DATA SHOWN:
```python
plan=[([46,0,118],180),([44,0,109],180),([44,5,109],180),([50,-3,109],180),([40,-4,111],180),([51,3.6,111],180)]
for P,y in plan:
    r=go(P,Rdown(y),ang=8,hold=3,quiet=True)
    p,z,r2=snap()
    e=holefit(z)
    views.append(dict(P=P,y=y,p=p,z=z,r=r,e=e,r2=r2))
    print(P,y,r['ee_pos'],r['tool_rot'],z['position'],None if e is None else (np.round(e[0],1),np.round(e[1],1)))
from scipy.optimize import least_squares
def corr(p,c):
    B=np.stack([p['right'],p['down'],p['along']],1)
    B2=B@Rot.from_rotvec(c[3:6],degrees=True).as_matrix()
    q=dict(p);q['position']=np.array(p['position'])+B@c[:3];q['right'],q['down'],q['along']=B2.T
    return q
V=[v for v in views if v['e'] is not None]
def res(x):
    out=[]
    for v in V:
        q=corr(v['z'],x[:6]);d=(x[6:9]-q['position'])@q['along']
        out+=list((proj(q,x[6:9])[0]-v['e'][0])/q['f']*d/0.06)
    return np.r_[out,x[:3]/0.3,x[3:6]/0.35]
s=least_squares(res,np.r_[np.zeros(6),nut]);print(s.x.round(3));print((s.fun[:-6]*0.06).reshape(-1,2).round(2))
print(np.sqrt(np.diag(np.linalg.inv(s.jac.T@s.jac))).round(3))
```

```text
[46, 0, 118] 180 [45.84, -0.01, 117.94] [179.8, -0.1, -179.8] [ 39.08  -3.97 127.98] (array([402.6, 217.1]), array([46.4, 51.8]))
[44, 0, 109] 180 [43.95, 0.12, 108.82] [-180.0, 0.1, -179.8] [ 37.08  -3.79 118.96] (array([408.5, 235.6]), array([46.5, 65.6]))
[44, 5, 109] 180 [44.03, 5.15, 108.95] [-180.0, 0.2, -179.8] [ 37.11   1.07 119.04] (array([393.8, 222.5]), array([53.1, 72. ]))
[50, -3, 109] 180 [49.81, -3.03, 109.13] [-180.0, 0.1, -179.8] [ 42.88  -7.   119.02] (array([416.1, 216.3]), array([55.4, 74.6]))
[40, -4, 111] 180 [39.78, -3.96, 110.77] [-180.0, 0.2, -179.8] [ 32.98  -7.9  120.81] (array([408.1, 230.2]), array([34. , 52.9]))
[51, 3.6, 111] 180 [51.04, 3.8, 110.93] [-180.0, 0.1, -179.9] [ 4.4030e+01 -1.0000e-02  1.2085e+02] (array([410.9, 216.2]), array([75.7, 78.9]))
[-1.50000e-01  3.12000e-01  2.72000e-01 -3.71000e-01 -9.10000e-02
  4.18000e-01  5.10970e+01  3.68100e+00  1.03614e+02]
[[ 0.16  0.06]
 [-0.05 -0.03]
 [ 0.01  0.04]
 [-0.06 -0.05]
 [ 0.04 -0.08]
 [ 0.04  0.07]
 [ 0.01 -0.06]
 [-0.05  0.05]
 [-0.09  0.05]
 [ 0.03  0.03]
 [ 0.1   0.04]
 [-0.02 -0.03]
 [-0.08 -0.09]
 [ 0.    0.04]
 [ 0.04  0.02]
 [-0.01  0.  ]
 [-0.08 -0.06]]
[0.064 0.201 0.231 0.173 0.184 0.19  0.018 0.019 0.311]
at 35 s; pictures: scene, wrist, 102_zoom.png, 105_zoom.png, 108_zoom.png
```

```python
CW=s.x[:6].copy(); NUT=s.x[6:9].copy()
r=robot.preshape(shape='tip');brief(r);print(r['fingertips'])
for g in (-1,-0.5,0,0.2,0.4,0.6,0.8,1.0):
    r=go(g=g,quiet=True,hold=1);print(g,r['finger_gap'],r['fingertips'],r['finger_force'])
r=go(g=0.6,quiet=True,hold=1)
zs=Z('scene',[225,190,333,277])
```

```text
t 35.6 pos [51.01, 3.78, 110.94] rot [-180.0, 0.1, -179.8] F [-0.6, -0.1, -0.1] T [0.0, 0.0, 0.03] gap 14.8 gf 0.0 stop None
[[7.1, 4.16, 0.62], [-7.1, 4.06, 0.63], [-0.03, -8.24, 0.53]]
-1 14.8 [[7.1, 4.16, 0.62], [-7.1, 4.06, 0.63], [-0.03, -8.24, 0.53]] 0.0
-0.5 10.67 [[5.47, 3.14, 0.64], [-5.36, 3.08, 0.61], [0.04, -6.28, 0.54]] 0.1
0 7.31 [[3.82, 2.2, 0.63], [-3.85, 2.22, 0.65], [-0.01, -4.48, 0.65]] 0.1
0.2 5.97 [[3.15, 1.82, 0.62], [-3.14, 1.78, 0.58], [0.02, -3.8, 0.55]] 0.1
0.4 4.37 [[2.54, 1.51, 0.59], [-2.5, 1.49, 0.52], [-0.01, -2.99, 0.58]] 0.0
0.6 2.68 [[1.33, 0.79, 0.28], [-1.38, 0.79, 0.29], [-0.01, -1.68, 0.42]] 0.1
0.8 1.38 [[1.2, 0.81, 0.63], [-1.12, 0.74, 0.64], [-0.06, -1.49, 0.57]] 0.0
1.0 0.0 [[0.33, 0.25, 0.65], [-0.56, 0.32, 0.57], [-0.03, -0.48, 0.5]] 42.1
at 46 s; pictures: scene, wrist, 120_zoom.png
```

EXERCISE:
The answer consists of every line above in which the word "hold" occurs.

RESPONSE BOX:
    r=go(P,Rdown(y),ang=8,hold=3,quiet=True)
    r=go(g=g,quiet=True,hold=1);print(g,r['finger_gap'],r['fingertips'],r['finger_force'])
r=go(g=0.6,quiet=True,hold=1)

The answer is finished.